How Much Is Garden with Courting Couples: Square Saint-Pierre Worth?
Last updated: May 26, 2026
Quick Facts
- Methodology
- comparable analysis
Hypothetical fair-market value for Van Gogh’s Garden with Courting Couples: Square Saint‑Pierre (Paris, 1887) is $60–100 million. This range reflects its large scale, multi‑figure subject, and museum-grade stature, triangulated against recent Paris‑period sales in the $23–33 million band, a 2025 Paris still life at $62.7 million, and the artist’s Arles/Saint‑Rémy trophy benchmarks.

Garden with Courting Couples: Square Saint-Pierre
Vincent van Gogh, 1887 • Oil on canvas
Read full analysis of Garden with Courting Couples: Square Saint-Pierre →Valuation Analysis
Conclusion: If Garden with Courting Couples: Square Saint‑Pierre (1887; oil on canvas, 75 x 113 cm) were privately tradable today, a fair‑market range of $60–100 million is justified. The work is held by the Vincent van Gogh Foundation and on permanent loan to the Van Gogh Museum, Amsterdam; there is no public auction price in its provenance, so this valuation rests on closely reasoned comparables and the artist’s current market ceiling [1].

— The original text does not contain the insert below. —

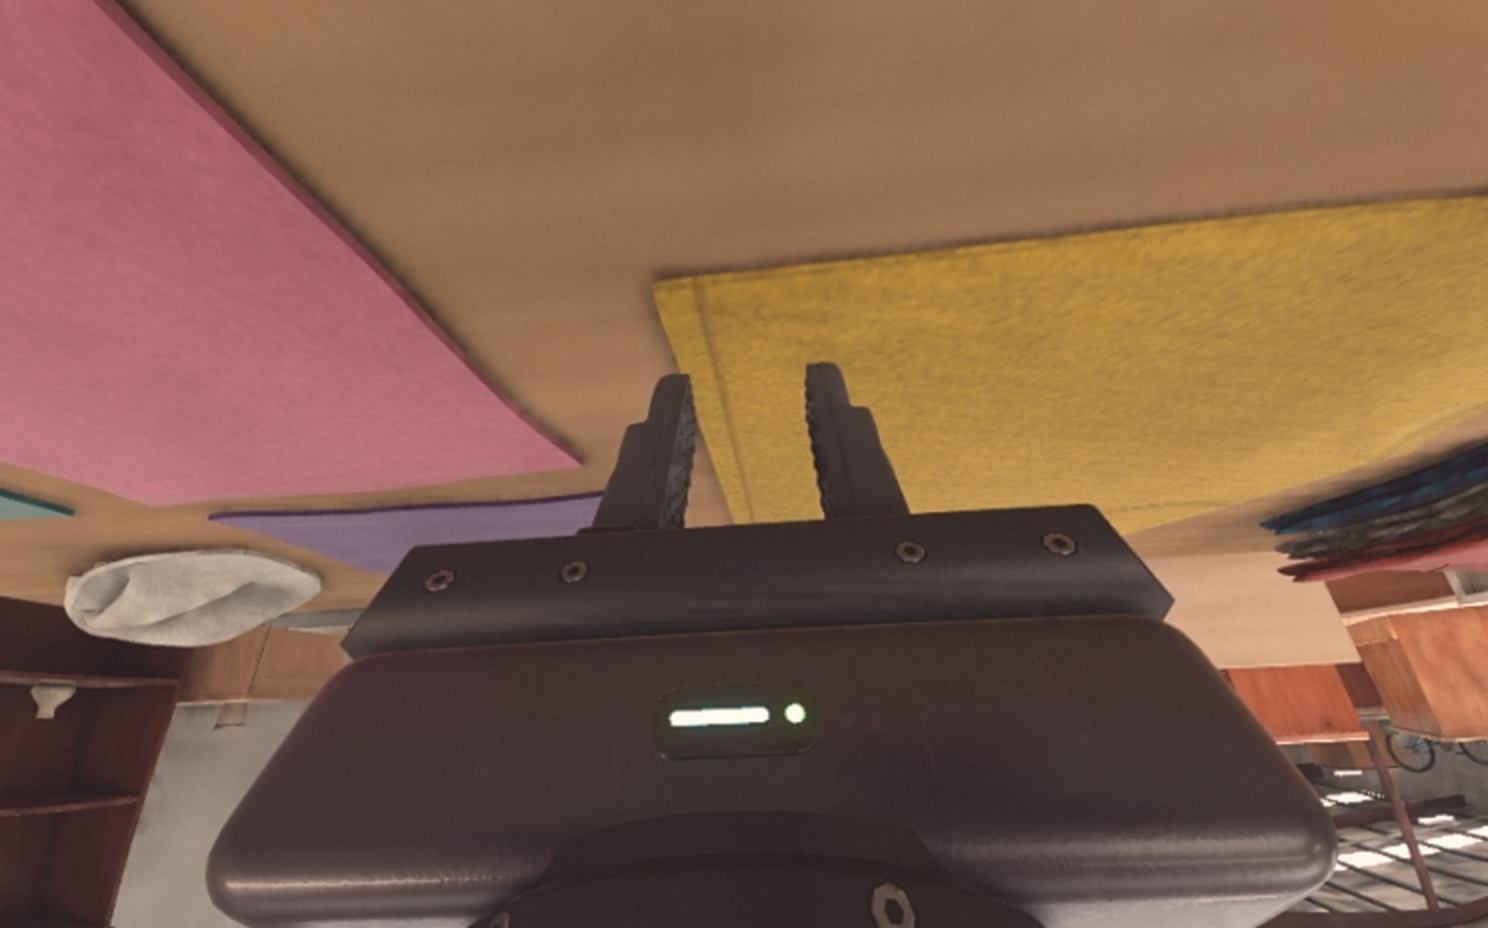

Comparable anchors: Within the same 1887 Paris phase, high‑quality garden or street scenes in smaller formats have realized $23.3 million (Jardin devant le Mas Debray, Sotheby’s New York, 2023) and $33.2 million (Coin de jardin avec papillons, Christie’s New York, 2024) [3][4]. At the top of the Paris‑period band, a celebrated 1887 still life, Piles de romans parisiens et roses dans un verre (Romans parisiens), achieved $62.71 million at Sotheby’s New York in 2025, establishing a clear new ceiling for the phase [6]. These datapoints frame the lower and mid‑tiers for Paris material and confirm that exceptional 1887 canvases can command prices above $60 million.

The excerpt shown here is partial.